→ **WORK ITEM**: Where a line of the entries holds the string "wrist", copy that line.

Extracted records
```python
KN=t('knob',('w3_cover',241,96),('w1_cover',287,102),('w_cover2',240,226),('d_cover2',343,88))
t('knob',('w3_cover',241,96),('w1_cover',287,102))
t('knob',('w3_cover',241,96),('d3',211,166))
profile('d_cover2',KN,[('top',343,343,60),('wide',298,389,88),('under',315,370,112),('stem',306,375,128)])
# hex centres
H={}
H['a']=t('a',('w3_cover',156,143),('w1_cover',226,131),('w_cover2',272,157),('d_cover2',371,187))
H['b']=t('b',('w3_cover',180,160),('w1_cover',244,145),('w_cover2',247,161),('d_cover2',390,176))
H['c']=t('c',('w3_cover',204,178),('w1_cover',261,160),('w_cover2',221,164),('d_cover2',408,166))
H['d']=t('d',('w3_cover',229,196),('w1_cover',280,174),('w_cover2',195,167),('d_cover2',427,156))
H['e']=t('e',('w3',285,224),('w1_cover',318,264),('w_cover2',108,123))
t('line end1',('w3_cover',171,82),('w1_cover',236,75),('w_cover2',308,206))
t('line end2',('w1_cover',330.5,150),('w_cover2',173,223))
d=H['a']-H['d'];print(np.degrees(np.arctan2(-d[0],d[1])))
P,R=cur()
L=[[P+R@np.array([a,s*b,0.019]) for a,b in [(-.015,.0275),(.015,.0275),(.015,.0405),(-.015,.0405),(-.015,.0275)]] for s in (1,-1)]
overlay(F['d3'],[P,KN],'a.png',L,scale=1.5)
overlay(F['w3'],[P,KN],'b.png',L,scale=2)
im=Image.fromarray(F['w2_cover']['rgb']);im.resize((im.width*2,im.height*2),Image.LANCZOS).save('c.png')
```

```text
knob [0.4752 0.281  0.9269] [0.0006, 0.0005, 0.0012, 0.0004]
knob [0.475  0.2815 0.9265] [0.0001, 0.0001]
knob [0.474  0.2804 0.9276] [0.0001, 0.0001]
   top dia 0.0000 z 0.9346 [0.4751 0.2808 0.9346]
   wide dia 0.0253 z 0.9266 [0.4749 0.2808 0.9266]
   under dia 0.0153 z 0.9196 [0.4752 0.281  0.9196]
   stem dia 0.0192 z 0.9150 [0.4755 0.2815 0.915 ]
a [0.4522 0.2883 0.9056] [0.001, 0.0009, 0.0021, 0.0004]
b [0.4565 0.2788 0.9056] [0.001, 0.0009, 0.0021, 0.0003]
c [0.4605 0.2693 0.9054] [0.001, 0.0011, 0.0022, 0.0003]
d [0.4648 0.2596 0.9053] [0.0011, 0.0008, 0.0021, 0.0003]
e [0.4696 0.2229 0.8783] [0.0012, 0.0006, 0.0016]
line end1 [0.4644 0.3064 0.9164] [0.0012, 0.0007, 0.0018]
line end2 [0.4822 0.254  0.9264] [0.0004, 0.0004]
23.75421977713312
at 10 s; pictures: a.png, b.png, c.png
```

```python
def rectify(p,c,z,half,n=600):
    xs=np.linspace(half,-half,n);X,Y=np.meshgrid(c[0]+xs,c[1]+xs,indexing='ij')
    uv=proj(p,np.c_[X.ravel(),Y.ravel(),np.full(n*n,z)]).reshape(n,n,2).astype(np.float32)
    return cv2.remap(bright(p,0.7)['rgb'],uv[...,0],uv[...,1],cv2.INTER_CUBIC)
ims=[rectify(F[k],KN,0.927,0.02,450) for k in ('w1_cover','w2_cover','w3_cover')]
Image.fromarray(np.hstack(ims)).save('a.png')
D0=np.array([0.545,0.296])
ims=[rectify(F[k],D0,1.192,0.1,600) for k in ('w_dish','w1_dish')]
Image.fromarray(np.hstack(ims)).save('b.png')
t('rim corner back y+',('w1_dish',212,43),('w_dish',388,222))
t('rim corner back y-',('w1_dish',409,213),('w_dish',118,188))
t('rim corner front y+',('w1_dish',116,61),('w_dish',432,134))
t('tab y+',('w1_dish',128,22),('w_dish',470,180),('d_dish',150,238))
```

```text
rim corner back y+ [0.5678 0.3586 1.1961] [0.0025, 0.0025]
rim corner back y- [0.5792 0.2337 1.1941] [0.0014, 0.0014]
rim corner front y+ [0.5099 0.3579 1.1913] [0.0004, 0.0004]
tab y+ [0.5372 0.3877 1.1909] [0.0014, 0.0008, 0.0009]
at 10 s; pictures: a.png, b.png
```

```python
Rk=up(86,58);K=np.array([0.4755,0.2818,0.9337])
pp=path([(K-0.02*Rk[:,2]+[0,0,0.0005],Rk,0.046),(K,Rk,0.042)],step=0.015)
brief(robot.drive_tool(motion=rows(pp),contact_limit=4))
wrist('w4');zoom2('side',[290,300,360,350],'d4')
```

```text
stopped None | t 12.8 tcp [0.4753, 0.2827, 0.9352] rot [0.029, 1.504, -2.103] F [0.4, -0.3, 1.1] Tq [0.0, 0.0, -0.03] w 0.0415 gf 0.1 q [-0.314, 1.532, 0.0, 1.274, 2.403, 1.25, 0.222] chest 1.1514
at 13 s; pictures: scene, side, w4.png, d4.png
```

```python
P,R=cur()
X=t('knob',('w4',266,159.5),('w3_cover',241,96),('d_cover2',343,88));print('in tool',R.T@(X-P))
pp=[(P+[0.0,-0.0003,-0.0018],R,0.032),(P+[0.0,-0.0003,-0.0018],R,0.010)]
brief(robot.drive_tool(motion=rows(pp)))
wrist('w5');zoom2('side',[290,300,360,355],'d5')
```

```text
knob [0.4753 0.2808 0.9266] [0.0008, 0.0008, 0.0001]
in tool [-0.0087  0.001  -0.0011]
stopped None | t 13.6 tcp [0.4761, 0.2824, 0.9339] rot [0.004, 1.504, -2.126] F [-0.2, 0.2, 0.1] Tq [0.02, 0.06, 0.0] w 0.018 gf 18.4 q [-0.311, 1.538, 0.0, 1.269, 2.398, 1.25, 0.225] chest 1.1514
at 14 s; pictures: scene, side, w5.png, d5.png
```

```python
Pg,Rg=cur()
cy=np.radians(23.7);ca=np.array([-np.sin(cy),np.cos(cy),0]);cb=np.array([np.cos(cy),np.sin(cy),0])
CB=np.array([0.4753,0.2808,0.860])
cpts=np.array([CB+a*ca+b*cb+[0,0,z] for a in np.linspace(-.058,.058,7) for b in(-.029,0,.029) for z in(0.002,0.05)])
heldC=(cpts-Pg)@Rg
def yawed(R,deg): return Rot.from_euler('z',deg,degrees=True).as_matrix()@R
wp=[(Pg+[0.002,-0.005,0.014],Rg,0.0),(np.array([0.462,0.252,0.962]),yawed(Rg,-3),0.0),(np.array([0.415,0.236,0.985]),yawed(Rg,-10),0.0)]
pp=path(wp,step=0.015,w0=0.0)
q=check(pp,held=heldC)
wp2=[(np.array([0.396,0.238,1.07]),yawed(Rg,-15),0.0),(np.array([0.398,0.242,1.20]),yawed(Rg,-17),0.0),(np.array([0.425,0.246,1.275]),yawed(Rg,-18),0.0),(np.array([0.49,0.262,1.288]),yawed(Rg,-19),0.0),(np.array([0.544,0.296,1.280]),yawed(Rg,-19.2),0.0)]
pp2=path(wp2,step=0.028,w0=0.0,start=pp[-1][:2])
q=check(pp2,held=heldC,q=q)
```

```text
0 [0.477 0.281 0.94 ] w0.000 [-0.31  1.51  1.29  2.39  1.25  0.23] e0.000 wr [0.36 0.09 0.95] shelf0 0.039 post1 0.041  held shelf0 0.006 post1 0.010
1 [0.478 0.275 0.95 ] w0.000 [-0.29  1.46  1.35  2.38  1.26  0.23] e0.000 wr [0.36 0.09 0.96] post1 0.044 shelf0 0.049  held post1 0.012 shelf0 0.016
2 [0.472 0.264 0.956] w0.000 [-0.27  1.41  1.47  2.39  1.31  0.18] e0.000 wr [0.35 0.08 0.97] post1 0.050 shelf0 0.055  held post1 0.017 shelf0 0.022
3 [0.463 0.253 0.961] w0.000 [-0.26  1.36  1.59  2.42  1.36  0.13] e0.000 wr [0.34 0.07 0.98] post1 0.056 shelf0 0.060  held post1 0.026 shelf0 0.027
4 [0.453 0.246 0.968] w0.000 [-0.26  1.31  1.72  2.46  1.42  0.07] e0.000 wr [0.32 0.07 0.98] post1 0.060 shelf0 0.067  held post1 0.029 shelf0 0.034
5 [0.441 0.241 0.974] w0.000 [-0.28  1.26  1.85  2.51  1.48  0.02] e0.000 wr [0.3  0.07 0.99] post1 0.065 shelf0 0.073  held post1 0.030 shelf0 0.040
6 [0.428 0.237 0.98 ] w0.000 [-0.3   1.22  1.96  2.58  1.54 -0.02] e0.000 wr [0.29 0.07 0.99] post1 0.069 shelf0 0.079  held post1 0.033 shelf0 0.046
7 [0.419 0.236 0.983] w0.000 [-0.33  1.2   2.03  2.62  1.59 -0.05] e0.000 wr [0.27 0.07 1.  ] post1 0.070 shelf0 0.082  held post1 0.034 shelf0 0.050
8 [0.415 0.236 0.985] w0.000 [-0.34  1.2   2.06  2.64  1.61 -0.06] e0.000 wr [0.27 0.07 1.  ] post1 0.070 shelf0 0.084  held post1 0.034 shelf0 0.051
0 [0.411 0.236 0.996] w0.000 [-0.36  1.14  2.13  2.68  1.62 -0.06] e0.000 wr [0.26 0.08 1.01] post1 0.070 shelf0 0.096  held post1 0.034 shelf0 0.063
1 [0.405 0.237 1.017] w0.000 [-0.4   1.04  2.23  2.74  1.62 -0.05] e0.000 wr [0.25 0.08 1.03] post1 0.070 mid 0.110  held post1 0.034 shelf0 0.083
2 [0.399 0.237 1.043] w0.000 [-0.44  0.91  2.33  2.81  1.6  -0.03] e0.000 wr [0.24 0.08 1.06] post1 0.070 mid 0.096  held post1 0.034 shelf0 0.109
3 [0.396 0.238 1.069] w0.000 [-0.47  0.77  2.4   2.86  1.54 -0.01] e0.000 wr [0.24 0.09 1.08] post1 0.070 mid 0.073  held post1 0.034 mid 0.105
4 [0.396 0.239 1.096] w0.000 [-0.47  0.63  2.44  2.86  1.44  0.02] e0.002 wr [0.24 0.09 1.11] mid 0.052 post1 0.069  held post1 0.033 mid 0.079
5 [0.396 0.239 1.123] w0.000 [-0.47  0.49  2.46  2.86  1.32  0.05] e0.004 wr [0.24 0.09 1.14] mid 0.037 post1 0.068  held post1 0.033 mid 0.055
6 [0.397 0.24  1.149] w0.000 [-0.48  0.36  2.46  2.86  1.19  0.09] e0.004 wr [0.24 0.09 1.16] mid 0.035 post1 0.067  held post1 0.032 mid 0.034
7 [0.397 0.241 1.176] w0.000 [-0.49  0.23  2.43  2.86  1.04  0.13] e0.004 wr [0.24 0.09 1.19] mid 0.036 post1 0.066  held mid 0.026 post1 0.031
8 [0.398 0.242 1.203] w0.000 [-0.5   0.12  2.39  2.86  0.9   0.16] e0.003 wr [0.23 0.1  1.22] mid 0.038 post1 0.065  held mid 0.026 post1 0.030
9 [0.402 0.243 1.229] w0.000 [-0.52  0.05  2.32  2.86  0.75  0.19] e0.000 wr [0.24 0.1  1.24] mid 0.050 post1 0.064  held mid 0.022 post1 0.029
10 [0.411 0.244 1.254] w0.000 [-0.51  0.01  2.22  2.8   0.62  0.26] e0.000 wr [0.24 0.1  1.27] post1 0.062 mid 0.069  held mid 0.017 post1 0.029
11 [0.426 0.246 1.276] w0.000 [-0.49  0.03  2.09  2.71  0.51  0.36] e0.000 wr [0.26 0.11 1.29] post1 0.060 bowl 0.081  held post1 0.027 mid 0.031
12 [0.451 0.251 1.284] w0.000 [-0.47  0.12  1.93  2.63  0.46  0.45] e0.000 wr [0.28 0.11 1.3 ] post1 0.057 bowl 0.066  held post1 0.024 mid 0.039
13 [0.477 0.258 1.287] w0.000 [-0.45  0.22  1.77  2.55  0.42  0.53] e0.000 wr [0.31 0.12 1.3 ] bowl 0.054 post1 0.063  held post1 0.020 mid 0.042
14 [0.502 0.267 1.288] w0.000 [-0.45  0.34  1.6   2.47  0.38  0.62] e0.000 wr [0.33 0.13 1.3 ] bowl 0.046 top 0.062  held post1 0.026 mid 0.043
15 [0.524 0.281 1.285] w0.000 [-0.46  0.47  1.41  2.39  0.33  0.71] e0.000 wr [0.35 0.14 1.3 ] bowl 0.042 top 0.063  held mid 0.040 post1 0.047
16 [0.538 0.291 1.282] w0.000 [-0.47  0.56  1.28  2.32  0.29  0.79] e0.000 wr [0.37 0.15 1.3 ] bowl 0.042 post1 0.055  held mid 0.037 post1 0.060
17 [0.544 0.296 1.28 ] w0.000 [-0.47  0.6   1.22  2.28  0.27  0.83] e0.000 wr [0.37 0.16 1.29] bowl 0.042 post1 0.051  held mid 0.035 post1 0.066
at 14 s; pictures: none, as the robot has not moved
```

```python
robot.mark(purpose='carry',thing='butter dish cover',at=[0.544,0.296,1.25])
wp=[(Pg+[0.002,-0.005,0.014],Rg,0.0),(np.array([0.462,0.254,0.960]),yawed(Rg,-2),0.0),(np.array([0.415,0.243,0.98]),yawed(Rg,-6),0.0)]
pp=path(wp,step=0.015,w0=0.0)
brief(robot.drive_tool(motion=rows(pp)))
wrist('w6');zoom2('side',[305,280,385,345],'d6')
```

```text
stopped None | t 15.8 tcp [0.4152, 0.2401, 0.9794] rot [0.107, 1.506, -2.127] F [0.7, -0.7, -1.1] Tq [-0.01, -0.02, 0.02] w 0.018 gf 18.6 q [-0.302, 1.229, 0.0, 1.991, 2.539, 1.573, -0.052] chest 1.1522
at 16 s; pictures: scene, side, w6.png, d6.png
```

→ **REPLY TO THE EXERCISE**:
wrist('w4');zoom2('side',[290,300,360,350],'d4')
wrist('w5');zoom2('side',[290,300,360,355],'d5')
wrist('w6');zoom2('side',[305,280,385,345],'d6')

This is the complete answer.